Brahms was doubtless flattered by Schumann's characterization, but he was also concerned: “The public praise that you have deigned to bestow upon me will have so greatly increased the expectations of the musical world regarding my work that I do not know how I shall manage to do even approximate justice to it,” he wrote to Schumann shortly after the article's publication. “You will readily understand that I am straining every nerve to bring as little disgrace as possible on your name.” 

Living up to these expectations—both those of his supporters and those he placed on himself—was an issue Brahms dealt with for his entire career, especially when it came to writing symphonies. Brahms avoided the genre for years, composing several proto-symphonic works before finally producing his First Symphony—sometimes called “Beethoven’s Tenth”—at the ripe old age of 43. The symphony was worth the wait. As critic Eduard Hanslick proclaimed, “What symphony of the last thirty or forty years is even remotely comparable with those of Brahms?”  

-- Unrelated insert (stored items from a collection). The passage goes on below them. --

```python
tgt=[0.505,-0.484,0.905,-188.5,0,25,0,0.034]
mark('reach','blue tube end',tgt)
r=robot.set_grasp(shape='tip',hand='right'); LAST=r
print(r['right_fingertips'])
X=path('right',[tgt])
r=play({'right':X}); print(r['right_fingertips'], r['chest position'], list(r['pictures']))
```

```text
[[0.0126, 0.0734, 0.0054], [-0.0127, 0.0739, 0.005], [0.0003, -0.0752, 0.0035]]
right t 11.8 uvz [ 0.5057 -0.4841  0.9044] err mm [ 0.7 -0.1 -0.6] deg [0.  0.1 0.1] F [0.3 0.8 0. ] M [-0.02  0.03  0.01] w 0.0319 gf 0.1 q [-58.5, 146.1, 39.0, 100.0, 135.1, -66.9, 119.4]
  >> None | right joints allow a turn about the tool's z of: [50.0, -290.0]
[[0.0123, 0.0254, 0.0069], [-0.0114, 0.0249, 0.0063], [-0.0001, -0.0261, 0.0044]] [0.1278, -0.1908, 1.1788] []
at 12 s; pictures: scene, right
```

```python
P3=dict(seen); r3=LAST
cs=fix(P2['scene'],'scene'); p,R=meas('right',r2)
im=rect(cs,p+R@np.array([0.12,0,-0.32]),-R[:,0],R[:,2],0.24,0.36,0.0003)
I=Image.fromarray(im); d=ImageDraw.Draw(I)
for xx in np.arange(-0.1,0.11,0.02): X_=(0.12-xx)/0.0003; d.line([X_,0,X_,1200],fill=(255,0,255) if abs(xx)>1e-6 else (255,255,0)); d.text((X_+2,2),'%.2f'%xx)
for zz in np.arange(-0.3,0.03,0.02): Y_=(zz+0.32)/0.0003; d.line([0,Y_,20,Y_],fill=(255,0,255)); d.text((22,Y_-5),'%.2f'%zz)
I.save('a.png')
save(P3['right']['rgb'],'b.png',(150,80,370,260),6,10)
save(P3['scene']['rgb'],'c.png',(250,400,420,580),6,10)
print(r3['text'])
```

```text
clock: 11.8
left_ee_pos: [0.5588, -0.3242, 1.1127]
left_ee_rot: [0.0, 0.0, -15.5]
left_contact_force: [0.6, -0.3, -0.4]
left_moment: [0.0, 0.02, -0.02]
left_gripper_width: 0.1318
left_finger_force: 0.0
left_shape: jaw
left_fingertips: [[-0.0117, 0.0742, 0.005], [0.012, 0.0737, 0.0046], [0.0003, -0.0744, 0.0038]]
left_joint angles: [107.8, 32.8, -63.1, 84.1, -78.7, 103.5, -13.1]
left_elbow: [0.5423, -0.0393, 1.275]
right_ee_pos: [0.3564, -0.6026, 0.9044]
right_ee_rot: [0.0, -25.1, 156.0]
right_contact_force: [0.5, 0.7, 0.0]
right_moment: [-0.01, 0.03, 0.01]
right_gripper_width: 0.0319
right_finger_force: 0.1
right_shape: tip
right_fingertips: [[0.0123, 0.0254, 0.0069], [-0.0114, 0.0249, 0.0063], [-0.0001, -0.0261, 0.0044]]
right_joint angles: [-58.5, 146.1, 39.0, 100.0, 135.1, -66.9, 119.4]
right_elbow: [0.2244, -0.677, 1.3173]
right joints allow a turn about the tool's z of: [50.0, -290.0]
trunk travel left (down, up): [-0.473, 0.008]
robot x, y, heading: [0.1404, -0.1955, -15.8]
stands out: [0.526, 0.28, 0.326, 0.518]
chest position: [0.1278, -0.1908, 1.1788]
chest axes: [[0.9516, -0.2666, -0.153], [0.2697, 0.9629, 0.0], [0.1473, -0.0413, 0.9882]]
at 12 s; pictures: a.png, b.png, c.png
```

While his First Symphony took nearly twenty years to compose, Brahms wrote his second in about a year—and its extroverted, lively character reflects the ease with which it was composed. Brahms attributed the work’s sunny mood to the surroundings in which he composed it—Pörtschach, an Austrian summer resort on Lake Wörth. Many regard the work as Brahms’s own “pastoral” symphony. “Pörtschach is an exquisite spot,” he wrote to his friends, “and I have found a lovely and apparently pleasant abode in the Castle! You may tell everybody just this; it will impress them. But I may add in parentheses that I have only two rooms in the housekeeper’s quarters. They could not get my piano up the stairs, it would have burst the walls.”

The first movement, marked Allegro non troppo, begins peacefully before exploding in a profusion of earnest melodic development, while the contrasting second theme recalls his famous “Cradle Song.” The ensuing Adagio non troppo is characteristically rapturous, written in a straightforward three-part form that pushes the lush melody to the foreground. After an unapologetically bucolic third movement, marked Allegro grazioso, quasi andantino, a bustling Allegro con spirito—nearly heroic in tone—propels the work to a triumphant close.